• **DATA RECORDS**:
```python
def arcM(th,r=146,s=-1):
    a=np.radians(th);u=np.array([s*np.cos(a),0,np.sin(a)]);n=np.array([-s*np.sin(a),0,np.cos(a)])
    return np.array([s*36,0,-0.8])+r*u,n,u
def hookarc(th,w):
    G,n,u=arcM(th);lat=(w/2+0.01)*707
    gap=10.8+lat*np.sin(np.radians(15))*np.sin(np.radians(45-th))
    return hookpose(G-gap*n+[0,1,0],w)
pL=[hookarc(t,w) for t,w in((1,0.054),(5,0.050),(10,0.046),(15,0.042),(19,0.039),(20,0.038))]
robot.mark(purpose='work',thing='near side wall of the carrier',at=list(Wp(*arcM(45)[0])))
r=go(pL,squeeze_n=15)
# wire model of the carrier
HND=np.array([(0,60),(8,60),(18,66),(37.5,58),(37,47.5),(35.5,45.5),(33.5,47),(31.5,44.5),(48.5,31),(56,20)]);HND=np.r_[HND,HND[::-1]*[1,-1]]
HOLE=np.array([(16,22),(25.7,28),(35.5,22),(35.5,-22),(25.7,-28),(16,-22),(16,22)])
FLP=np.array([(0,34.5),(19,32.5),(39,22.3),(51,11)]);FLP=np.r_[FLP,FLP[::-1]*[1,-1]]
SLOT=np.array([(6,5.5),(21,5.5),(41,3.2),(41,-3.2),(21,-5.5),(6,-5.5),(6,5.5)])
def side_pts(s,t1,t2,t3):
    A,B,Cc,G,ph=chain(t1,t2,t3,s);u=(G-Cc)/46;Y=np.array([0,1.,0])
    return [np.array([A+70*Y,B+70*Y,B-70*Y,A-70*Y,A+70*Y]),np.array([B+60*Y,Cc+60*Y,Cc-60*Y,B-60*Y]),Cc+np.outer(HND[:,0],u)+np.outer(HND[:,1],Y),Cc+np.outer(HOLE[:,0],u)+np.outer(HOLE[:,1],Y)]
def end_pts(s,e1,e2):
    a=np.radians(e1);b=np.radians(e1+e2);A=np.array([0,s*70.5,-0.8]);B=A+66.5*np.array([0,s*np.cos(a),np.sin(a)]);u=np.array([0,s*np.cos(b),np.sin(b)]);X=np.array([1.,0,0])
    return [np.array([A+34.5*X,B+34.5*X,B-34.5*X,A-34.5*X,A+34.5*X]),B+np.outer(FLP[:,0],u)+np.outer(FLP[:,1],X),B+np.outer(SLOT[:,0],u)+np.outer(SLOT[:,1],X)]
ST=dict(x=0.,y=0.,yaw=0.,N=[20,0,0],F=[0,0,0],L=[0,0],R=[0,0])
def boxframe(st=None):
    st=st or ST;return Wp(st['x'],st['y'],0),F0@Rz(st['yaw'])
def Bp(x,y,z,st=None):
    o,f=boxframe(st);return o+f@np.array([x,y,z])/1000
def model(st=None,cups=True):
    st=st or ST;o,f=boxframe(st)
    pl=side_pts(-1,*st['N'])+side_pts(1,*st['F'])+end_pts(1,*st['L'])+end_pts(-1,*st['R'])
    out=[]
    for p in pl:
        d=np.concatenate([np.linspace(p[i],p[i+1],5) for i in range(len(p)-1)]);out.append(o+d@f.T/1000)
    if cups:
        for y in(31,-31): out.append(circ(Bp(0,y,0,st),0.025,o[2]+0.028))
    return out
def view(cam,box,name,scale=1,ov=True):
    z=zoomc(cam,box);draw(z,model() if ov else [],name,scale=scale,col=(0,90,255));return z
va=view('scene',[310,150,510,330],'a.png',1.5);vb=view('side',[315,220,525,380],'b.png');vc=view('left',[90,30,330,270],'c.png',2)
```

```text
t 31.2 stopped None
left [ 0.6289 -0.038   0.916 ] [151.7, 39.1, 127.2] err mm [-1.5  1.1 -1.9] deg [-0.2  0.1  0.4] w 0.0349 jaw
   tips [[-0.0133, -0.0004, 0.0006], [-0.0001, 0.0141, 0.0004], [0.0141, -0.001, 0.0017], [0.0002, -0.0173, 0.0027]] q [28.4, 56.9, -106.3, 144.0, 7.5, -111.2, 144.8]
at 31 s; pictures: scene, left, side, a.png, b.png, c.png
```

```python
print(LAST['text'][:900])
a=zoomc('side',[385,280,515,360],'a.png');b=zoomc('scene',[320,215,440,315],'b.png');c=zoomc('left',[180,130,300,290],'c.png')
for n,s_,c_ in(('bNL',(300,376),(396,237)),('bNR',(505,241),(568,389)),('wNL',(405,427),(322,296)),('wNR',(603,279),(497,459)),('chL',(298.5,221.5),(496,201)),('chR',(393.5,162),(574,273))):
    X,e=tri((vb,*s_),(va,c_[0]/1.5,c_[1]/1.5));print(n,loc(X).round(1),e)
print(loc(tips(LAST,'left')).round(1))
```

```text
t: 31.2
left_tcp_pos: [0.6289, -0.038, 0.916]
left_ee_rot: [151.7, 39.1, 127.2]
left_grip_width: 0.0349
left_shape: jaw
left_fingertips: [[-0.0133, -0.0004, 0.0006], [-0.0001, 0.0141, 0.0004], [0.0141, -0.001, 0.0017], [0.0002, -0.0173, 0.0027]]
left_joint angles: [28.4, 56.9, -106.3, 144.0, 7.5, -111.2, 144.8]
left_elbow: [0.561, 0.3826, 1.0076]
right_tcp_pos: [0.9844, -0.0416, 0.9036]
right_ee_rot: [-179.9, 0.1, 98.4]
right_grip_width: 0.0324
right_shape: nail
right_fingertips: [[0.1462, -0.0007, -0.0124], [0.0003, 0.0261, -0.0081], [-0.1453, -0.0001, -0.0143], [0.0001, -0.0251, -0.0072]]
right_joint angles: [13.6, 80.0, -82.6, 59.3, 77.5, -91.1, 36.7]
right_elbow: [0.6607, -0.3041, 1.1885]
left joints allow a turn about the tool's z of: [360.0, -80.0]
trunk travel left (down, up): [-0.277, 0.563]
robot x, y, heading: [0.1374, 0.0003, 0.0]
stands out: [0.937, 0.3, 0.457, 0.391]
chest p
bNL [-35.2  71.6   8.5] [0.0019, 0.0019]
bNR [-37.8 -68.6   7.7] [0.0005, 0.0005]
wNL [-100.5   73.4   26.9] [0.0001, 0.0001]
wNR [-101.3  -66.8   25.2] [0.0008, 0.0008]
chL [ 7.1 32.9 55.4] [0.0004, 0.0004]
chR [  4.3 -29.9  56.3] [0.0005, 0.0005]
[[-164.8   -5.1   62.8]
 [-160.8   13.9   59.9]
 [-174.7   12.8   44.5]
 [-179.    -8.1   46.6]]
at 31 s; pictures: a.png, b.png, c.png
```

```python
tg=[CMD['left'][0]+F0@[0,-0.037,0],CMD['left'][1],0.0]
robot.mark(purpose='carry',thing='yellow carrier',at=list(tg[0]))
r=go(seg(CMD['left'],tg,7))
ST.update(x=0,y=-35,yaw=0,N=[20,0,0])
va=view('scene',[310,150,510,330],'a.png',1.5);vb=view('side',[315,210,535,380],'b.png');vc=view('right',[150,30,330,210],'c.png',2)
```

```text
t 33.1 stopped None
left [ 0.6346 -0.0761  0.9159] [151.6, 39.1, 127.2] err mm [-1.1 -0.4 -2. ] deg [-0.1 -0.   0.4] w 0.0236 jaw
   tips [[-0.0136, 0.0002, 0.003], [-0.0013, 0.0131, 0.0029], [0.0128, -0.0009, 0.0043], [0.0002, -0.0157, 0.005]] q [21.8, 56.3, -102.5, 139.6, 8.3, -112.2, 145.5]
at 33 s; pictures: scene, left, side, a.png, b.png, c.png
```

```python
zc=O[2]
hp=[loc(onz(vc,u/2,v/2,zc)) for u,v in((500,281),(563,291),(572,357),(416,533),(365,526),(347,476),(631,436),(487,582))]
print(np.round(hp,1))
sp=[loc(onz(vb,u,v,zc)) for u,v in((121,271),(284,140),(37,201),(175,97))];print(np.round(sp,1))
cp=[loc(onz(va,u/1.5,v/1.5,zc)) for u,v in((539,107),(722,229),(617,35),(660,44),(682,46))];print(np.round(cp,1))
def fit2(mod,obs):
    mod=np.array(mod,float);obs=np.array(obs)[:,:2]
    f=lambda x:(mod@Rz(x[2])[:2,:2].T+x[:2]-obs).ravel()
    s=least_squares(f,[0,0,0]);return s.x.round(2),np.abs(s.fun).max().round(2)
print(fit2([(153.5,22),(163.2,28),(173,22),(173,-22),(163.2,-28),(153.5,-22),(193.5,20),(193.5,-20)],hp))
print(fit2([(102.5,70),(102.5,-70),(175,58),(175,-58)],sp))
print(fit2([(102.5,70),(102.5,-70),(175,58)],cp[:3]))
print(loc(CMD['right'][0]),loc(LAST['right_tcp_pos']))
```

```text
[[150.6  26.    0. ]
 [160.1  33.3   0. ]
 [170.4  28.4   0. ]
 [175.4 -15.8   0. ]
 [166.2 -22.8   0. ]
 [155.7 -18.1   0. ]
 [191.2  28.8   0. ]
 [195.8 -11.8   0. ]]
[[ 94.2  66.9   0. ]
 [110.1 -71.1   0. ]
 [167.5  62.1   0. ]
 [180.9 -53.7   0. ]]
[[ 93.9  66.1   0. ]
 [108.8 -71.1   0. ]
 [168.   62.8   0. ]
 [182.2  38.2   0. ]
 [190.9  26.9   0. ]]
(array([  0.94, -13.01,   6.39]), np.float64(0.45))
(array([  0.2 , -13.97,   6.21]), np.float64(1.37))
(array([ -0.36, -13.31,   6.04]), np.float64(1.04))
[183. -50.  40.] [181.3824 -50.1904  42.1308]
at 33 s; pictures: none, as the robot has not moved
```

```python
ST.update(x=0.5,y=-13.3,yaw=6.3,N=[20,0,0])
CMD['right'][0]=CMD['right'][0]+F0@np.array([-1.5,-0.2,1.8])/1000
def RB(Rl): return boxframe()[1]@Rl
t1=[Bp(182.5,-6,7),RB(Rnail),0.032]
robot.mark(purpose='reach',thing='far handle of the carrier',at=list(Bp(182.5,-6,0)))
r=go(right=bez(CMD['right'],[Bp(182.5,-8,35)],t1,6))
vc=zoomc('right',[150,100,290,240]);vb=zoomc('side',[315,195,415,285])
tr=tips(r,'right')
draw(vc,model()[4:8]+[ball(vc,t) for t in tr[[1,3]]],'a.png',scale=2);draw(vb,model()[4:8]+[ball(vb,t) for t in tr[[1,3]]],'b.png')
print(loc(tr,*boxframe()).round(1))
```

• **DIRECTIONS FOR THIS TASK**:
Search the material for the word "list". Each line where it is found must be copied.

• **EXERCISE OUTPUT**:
robot.mark(purpose='work',thing='near side wall of the carrier',at=list(Wp(*arcM(45)[0])))
robot.mark(purpose='carry',thing='yellow carrier',at=list(tg[0]))
robot.mark(purpose='reach',thing='far handle of the carrier',at=list(Bp(182.5,-6,0)))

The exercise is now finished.